Retrato velhinho
Este
ano, restaurei o retrato de casamento dos meus pais. De minha mãe, não, tenho
outras fotos, mas do meu papaizinho, o único registro é o que me mostra o
retrato. É daquelas composições gráficas antigas, que nem retratam fielmente os
retratados. Tem acabamento a peso de retoques retorcidos, imprecisos, sem a cor
autêntica da tez dos modelos e exibe um sugestivo fundo azul que levava
minha avó, quando nos descrevia a fotografia, a afirmar que aquela pose foi
tomada na imensidão insondável do céu (e isso para mim sempre foi uma
inabalável verdade). Só muito amor mesmo para reconhecer ali, minha mamãezinha
linda e o sorriso encantador de meu papai. Dando todos os descontos, relevando
as tecnologias que eram possíveis lá naqueles ermos do Xapuri, em tempos
outros, vi a chance e providenciei uma reconstituição, porque o papel já estava
bem carcomido e acompanhei com carinho a execução do reavivamento da imagem. Emoldurei
e pus o retrato na parede da sala outra vez, agora neste outubro da graça de
Deus e da Virgem Maria.
Há
um sentido permeando a volta do quadro à parede. Representa uma rememoração.
Padre Lourenço, nosso orientador Salesiano, quando explicava a Eucaristia,
dizia que era um ato de tornar presente de novo, de rememorar a paixão com todos
os seus compromissos e implicações. Então, papai e mamãe estão ali para nos
mostrar, à nossa família, que temos sempre a chance do diálogo, da reinvenção
de idéias, do aconselhamento desapegado de interesses. A mim, como pai, me
serve de inspiração recontar, recalcular cada passo que dei junto à minha mãe,
que enviuvou cedo, na construção de minha personalidade e na adaptação dela,
querida mamãezinha, aos tempos que se moviam velozmente. Nos erguemos indo lá
nas convicções dela e vindo cá, nos meus anseios. Luto todos os dias para que a
minha relação com meus filhos seja este ir e vir, este dar e receber.
Mamãe,
na foto, tem um sorriso de Monalisa. Não esconde, porém, enigma ou ironia.

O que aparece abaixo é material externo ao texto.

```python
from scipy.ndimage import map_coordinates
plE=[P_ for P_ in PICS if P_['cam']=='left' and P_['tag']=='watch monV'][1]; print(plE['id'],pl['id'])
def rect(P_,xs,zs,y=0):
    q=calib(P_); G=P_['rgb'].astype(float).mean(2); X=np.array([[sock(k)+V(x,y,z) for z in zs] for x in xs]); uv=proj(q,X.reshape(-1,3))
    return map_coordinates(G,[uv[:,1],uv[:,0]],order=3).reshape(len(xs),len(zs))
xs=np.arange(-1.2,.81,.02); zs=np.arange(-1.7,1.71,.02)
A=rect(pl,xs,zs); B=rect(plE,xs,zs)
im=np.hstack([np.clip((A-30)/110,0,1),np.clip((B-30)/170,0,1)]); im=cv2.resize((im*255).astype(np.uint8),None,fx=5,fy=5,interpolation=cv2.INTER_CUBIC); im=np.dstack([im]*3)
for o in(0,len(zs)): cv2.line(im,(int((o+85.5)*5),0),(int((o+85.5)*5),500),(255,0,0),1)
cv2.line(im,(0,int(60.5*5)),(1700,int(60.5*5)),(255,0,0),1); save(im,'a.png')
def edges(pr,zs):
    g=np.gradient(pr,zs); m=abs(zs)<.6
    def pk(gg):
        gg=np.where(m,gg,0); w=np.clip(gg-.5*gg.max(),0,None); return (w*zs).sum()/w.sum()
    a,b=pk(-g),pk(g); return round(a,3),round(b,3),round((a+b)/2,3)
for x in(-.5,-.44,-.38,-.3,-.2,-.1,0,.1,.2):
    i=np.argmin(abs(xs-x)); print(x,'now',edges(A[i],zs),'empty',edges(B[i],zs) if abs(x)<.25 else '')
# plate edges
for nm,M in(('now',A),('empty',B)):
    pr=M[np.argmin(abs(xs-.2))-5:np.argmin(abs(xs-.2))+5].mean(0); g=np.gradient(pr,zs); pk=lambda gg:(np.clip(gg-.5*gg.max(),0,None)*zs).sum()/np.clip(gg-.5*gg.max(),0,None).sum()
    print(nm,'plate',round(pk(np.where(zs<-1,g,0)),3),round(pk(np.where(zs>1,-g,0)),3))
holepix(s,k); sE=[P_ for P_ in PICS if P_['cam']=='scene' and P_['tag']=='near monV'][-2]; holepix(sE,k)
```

Talvez uma certeza atávica. Dá os papos: não é fácil romper crenças ou formatos
estruturais de dominação.
Pus
o quadro na parede, rogando por bênçãos e proteção porque fiquei desnorteado,
coisa de mês atrás, com um textão que li de uma pessoa que se acusa amigo. Um
festival de inconsistências. Mas o destaque foi o valor que dá a relação pais e
filhos. Diz o texto que, se este ou aquele comportamento observado não confere
com os ideais dos pais, é resultado do descuido, da falta de método utilizado
no lar para formar o caráter dos filhos e filhas. Neste ponto eu bambeei. A
narrativa a partir daí coloca as crianças, os adolescentes, jovens, como
passivos, como meros receptores de leis e condutas pré-estabelecidas. Não dá e
nem vislumbra ferramentas para livres interpretações, não estabelece via alguma
de volta ou reivindicação. Achei este texto de uma arrogância típica daquelas
pessoas que, como diria minha mãe, só querem ser o que a folhinha do ano não
marca.
Não
me arvoro à menção que seja, de ser o melhor pai do mundo. Digo apenas que
pelejo. E certifico. Nos últimos anos aprendi pacas com meu filho, com minha
filha. Por eles, assumi conceitos outros de convivência, assimilei tolerância
onde eu radicalizava. Nossa interação mais pródiga se deu na música.
Apresentei-lhes Cartola, Milton, Chico, Caetano e me voltaram com Pelé do
Manifesto, os meninos da Zeromou, Tulipa Ruiz, e já velho, me danei a ouvir
Beatles, por causa dessa troca.
Pus
o retrato velhinho na parede, rememorei, quero forjar um ato de tornar o amor
presente de novo. Bença pai, bença mãe.